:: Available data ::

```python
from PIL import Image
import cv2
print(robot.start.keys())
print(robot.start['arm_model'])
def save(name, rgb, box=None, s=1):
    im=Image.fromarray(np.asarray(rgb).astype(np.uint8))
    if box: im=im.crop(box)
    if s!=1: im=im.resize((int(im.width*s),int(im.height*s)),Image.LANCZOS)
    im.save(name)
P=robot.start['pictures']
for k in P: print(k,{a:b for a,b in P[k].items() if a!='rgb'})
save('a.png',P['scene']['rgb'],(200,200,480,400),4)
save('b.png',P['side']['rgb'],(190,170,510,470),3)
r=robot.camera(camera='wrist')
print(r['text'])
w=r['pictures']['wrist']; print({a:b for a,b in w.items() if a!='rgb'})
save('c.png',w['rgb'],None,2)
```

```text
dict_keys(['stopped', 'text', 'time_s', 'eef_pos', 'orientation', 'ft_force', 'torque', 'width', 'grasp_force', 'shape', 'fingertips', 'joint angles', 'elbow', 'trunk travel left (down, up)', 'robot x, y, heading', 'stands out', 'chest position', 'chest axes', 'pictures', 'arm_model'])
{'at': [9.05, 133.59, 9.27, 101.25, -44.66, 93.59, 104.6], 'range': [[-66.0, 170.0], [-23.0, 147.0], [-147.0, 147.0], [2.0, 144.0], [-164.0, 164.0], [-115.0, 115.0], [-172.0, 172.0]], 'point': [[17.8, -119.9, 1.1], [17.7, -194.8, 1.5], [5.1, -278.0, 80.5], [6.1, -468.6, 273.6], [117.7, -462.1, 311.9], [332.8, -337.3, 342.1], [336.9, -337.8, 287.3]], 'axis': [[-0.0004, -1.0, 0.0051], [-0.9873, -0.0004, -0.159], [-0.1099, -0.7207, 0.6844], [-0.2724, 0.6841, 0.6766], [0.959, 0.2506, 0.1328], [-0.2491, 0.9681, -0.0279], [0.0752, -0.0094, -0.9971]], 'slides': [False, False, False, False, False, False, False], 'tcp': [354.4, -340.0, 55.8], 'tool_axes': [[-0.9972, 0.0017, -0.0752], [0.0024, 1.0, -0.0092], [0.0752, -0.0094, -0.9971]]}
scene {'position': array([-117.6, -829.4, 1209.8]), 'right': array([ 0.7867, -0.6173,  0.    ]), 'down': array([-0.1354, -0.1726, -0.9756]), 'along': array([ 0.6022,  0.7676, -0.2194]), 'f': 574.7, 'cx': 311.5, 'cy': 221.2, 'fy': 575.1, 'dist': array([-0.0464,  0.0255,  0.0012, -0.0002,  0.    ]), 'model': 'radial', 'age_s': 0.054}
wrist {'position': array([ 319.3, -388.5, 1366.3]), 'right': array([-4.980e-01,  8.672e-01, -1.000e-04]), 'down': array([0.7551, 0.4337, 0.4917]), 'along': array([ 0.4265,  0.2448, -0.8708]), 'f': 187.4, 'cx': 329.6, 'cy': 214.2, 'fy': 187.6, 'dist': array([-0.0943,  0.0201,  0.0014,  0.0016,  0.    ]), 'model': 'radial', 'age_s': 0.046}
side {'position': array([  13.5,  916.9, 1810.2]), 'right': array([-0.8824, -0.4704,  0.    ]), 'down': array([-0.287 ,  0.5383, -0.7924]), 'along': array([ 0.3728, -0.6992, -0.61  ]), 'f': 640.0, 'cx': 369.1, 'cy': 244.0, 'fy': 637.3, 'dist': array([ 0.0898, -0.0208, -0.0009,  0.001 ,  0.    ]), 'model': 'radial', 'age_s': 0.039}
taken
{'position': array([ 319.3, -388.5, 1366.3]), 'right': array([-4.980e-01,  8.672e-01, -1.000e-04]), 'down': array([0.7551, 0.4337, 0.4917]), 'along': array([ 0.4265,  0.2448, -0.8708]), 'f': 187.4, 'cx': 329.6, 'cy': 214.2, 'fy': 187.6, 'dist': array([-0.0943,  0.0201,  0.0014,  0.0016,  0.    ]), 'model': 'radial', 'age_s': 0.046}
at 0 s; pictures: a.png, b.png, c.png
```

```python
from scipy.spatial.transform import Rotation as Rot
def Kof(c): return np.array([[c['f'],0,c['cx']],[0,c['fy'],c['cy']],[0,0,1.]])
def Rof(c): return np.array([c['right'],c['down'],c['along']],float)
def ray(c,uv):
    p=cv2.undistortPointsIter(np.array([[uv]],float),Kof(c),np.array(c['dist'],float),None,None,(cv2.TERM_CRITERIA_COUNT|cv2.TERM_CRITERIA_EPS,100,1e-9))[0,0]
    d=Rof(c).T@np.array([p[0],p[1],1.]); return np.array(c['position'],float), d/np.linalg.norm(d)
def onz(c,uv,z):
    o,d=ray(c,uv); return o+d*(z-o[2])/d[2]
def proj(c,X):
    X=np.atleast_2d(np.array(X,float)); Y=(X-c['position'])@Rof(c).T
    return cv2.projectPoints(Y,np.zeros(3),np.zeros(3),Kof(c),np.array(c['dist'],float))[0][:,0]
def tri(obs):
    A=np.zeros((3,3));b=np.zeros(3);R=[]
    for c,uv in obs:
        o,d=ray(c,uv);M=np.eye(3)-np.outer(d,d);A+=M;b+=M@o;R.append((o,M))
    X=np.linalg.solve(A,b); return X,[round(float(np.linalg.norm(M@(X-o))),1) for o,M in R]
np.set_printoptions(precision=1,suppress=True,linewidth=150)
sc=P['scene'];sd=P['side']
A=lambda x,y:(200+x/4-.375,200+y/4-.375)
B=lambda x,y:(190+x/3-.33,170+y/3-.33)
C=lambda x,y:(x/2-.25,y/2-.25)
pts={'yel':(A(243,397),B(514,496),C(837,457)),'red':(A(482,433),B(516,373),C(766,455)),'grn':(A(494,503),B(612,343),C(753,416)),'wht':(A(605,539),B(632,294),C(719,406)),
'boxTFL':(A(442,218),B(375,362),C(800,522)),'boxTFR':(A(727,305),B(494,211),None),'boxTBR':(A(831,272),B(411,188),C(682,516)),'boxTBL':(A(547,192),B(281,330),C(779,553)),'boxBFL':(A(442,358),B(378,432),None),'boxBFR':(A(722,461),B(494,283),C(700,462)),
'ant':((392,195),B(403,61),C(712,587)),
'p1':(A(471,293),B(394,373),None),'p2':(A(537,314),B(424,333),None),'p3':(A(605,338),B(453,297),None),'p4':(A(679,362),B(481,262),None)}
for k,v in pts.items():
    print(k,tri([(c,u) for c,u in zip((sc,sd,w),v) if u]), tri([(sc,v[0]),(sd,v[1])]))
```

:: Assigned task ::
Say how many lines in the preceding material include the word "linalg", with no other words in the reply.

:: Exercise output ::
2